Saturday, December 13, 2008

Sacramental Channels


As Christmas draws closer we begin to sing  about Emmanuel (God with us) and hear about the reality of the incarnation.  The incarnation-Jesus who embodied in the flesh God himself.  The most amazing expression of love; that God would descend into his own creation, put on flesh, and in bodily demonstration show us that he doesn't despise matter, but rather, weds divinity and flesh in Christ.  This incarnation a precursor to our own incarnational reality.  That God would not only send his son wrapped in flesh but, at Pentecost, he would use us as a receptacle for the Divine.  He sent his Spirit to dwell in those who would be born again.  This reality is not only known through the idea/reality of the incarnation but also can be thought of in terms of sacrament.  "The sacramental view of reality affirms that Spirit can be and is encountered in and through material forms."  The two main forms ordained for us in Scripture are those of the Lord's Supper and Baptism and in taking part in Baptism and the Eucharist we experience the presence of Christ.  To say it another way,"sacramentalism is the belief that God works through physical things to effect our lives.  What sacramentalism declares is that there is nothing outside of God's strength.  There is no more of an ultimate spiritual declaration than this:  God can use whatever he wants to speak to us, change us and work in our lives, even physical elements transformed by grace."   The Westminster Divines stated it like this, "God in his ordinary providence, makes use of means, yet is free to work without, above, and against them, at his pleasure" (WCF 5.3).

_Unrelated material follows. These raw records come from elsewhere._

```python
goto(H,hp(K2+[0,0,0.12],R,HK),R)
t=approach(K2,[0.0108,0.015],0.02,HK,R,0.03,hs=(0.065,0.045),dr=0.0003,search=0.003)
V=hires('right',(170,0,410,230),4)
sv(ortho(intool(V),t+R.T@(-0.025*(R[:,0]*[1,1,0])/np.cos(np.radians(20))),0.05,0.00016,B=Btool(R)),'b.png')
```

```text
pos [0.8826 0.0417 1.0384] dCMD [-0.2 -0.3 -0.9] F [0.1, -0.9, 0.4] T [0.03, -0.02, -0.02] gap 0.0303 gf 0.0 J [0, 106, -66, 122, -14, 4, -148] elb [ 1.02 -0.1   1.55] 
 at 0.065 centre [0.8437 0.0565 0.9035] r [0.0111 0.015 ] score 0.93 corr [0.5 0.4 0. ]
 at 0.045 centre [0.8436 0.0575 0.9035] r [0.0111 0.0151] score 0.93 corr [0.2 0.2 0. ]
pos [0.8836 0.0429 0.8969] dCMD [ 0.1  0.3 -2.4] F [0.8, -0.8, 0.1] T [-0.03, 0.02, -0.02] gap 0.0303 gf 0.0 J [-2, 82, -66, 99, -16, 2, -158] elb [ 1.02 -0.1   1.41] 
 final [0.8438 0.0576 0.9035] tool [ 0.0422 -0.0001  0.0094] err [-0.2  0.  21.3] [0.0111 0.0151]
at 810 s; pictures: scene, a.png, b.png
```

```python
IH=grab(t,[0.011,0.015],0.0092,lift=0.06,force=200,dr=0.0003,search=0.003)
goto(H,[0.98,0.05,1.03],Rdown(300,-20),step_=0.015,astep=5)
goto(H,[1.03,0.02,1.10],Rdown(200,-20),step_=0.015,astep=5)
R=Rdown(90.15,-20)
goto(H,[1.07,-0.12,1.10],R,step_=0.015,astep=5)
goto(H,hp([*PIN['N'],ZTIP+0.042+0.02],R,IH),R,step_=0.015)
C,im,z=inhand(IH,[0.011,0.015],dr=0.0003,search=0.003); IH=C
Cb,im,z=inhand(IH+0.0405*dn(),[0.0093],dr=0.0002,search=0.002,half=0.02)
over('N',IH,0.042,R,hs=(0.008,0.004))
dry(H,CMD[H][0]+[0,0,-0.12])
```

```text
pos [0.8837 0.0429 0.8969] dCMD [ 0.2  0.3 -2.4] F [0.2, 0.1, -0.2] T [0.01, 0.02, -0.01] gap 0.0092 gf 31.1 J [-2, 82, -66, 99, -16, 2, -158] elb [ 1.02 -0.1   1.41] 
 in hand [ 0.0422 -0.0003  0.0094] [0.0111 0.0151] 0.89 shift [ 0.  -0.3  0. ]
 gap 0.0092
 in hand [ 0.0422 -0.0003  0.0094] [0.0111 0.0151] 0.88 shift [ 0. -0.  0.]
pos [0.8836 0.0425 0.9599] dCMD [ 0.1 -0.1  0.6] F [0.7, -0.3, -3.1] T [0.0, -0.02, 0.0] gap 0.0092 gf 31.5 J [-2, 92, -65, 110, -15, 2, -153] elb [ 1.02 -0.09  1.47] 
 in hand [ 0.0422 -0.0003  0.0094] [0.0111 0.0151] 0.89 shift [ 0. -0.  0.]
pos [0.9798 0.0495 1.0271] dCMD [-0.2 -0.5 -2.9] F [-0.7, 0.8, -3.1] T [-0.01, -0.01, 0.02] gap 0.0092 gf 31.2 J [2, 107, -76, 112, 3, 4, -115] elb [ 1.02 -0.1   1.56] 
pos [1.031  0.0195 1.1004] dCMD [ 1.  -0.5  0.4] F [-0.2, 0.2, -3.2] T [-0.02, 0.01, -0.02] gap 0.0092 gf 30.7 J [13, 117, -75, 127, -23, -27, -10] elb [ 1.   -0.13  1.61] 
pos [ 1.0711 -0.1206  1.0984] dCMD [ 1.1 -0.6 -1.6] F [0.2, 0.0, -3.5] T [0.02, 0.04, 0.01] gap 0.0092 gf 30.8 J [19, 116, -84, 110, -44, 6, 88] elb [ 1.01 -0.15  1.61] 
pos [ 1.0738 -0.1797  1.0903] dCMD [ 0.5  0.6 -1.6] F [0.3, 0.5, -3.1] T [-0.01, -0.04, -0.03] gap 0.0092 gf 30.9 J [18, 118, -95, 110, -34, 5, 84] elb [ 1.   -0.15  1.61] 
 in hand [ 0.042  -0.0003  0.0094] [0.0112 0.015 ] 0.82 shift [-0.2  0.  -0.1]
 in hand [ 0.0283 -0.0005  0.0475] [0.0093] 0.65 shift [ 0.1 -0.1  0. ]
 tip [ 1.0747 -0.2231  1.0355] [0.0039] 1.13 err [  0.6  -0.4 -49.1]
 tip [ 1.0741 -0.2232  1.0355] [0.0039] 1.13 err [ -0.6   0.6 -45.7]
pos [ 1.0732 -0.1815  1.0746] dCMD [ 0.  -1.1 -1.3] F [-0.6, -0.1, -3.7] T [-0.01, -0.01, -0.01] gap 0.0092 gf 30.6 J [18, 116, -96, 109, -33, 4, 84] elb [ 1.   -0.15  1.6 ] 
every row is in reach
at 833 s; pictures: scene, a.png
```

We are those, if we are Christians, that have been "transformed by grace."  We have come into, through faith in Christ, a union with him.  We know as Christ prayed in Jn 17: 21, "that they may be one even as we are one, I in them and you in me."  Moreover, Paul in Galatians 2:20 states that he no longer lives but "Christ lives in me."  And through this mystical union we become "Sacramental channels"; a people in-dwelt by the Holy Spirit charged to bring the presence of Christ to others.  So we as Christians are "sacramental" in the sense that he or she is a channel for the Presence, a medium through which Love Himself can flow."

May we keep Christ's presence in the forefront of our reality and look to do the same in the lives of others.